Chris Enroth: 08:24And so, actually, our our agricultural research stations were able to help them out with that. And I believe Seed Savers Exchange has a repatriation program also. So, you know, we're trying to reconnect some of these native people to some of that agriculture because, you know what, Illinois climate and Oklahoma climate, it's a little different. So your growing conditions, your plant communities are gonna be different.
Emily Swihart: 08:53That's a really cool project to be adjacent to, you know, to help connect and support. So that's neat. Hopefully, they follow-up.
Chris Enroth: 09:01I I think so. It it sounded like the the the ARS station was able to connect them with a good seed bank with the catalog of some heirloom types. Yeah. So fingers crossed, it works out. Oh.

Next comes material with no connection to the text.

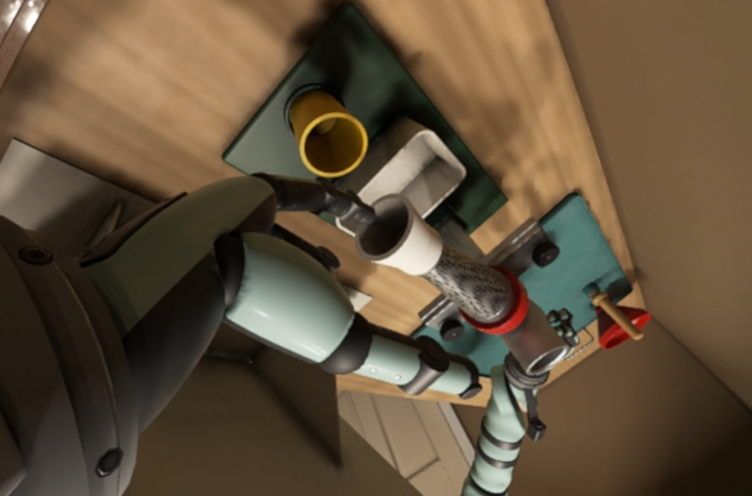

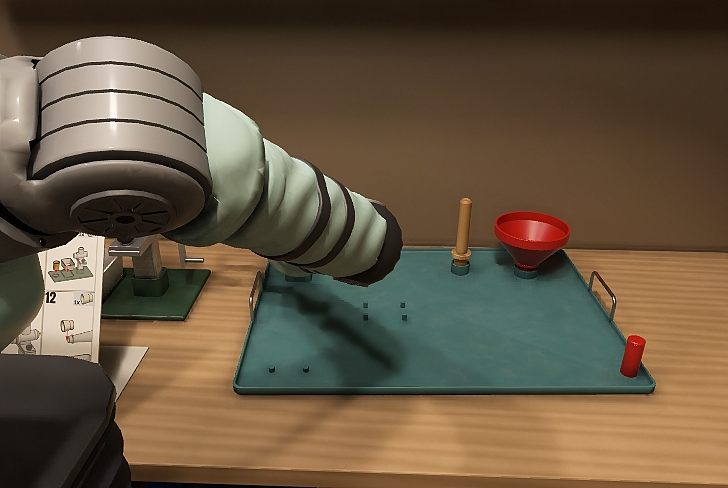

Chris Enroth: 09:20Well, anyway, let's dive right into the three sisters, shall we? I guess the first thing we're gonna discuss is where it came from. So I found an origin story in kind of the Mohawk story of creation. I don't know. Did you guys find other kind of places where the three sisters might have originated in, like, their culture, different tribes?
Emily Swihart: 09:48So a lot of what I was finding was linking it to the Iroquois, which is a northeastern tribe. And I it just kept coming up. Like, it just like, many, many sources were citing that, and I just maybe it was about five hundred years ago is what it was gonna the approximate timeline. I just kept thinking, like, this is not this cannot be this is what I may be, like, you know, settlers
Ken Johnson: 10:19Mhmm.
Emily Swihart: 10:20Discovered it. Certainly not. So no. And I'm really thankful that you were able to find some more stories. And Ken, you did too.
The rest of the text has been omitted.